Enfant, Agathe a toujours protégé sa cadette, faisant parler ses silences, avant de n’en plus pouvoir et de s’exiler aux États-Unis. N’est-ce pas au tour de Véra, que l’on a la surprise de découvrir habile dans son quotidien, de veiller sur Agathe ? Est-il seulement envisageable de briser cette évidente solitude qui les isole et étreint le lecteur ?

 

Si je n'étais pas ta sœur, tu serais amie avec moi ?

Je réfléchis longtemps, veux être sincère. D'une voix aussi douce que possible, je réponds que non, je ne pense pas. Contre toute attente, Véra a l'air soulagée.

 

J’ai lu les quatre romans qu’a publiés Élisa Shua Dusapin à ce jour ; tous sont à pages comptées, d’une grande délicatesse, portés par une écriture sans fioritures ni bavardage, à mille lieues de la densité du propos. J’ai retrouvé dans Le vieil incendie la fausse simplicité avec laquelle l’autrice questionne profondément notre relation à l’autre, l’autre comme double possible ; l’altération de la mémoire ; la langue et son étrangeté, tels les virelangues et trompe-oreilles (Puy Geoffroy glissant vers Pigeon Froid) ; le langage comme refuge malgré le refus parfois de parler, et l’épaisseur des silences que les mots sont impuissants à trouer.

 

Quel territoire ? Un territoire on l'investit, on le défend, on le partage, on le détruit. Je n'en ai pas sauf ma langue, ma langue refuge dont les mots se cognent aux murs et se disloquent.

 

Autant de sujets qui traversaient déjà ses précédents ouvrages et qui, je me rends compte, le recul aidant, constituent le fil rouge et la force de son oeuvre publiée jusqu’à présent.

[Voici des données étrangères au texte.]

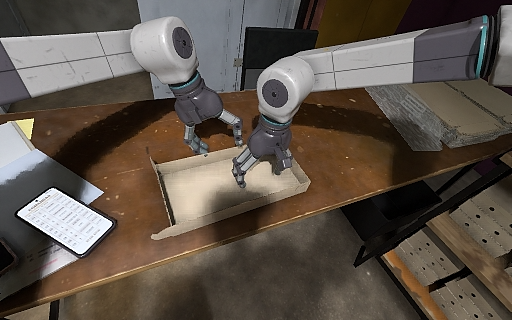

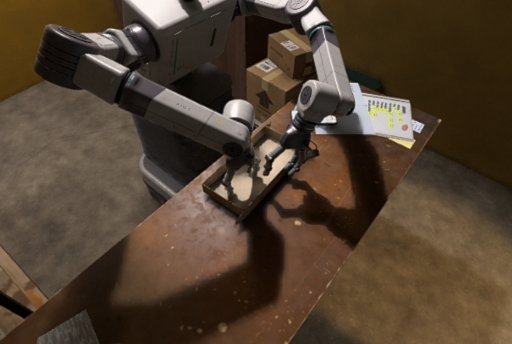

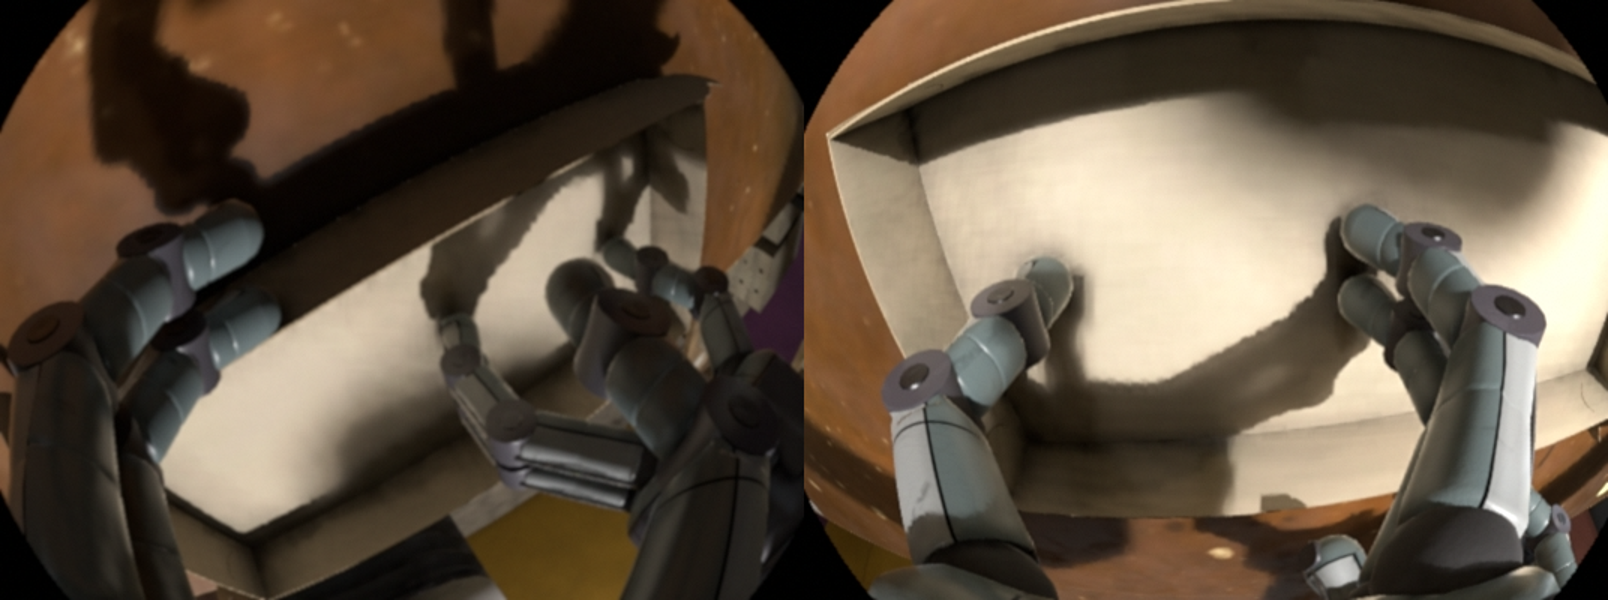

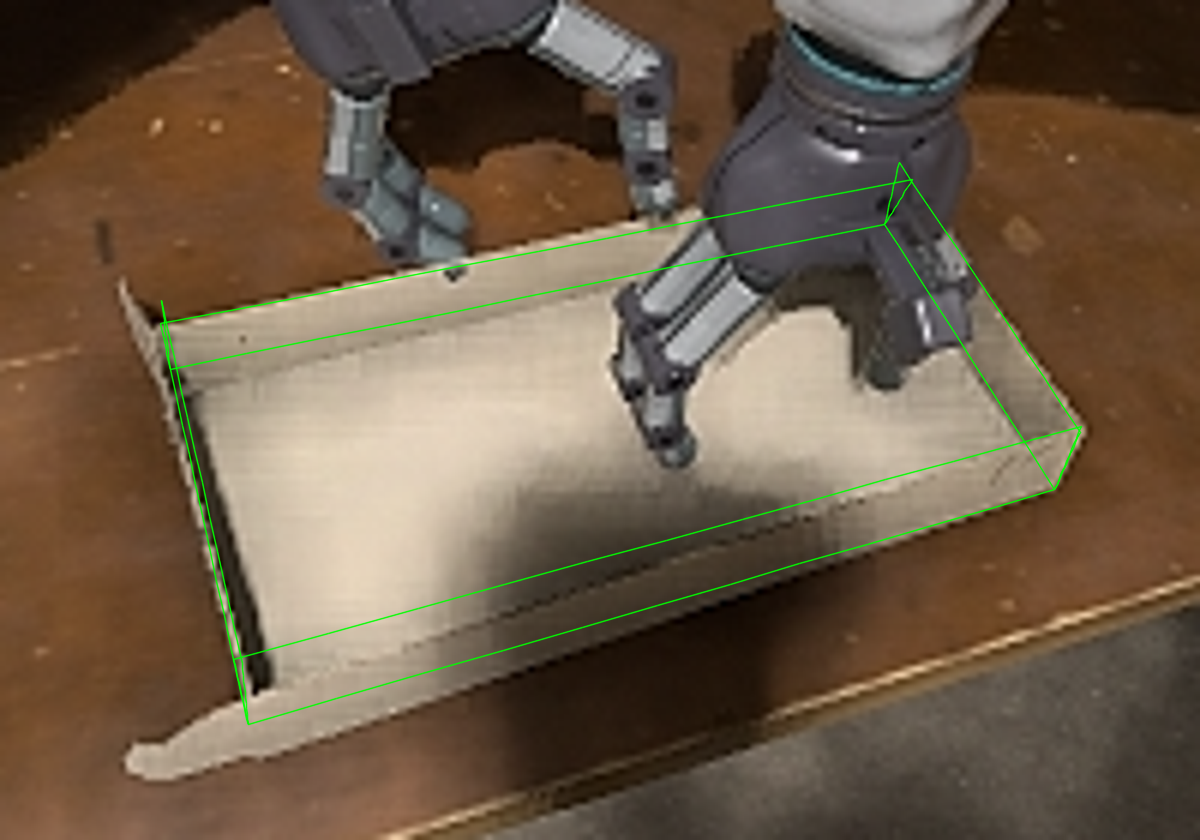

En choisissant la narration à la première personne dont elle évite tous les écueils y compris le pathos outrancier, Élisa Shua Dusapin invite le lecteur à épouser les moindres pensées d’Agathe.

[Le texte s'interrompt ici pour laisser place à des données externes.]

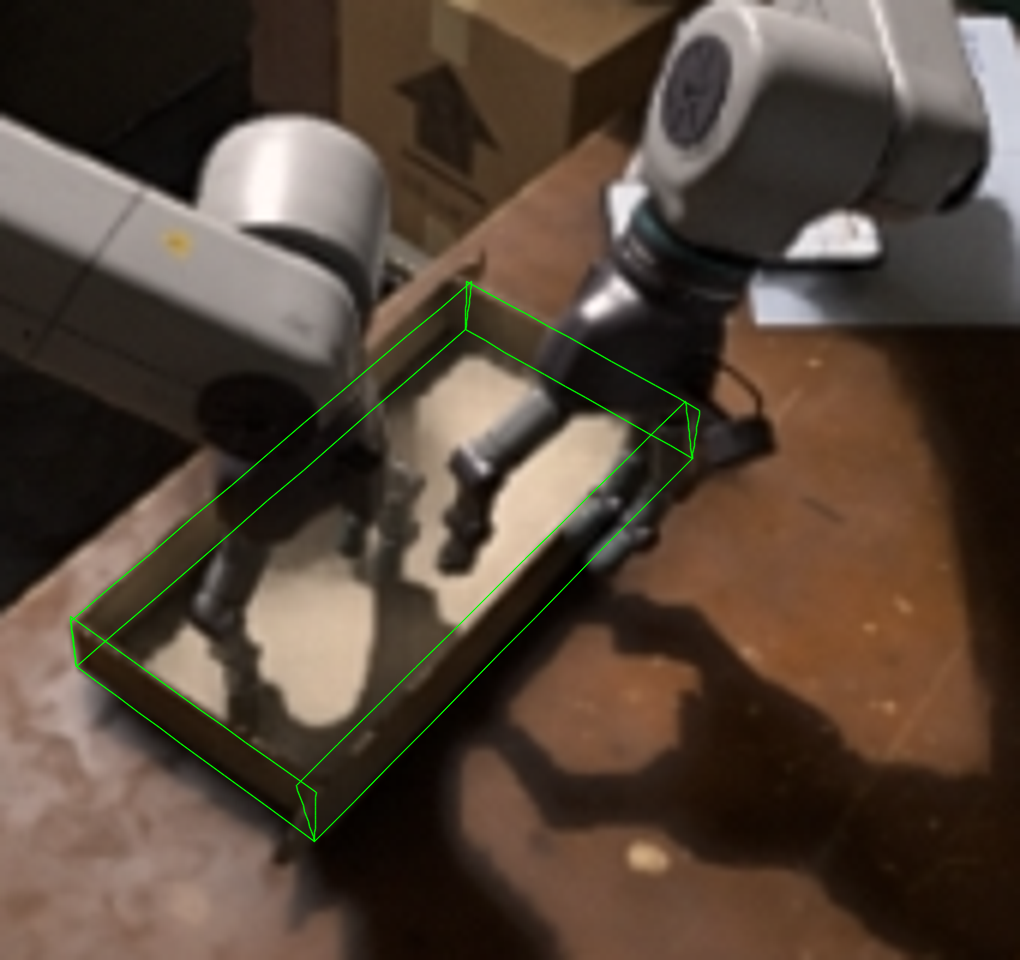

C’est l'automne et la fin d’une époque. La saison et l’histoire s’accordent. Rien n’est surjoué dans les pages du Vieil incendie où, au moment de se dire adieu pour partir dans des directions opposées, point l’angoisse de devoir faire un ultime deuil, celui de l’autre, de cette sœur enfin retrouvée, qui anéantirait tout. 

 

En 2023, ce roman est lauréat du prix Wepler-Fondation La Poste et du prix Fénéon.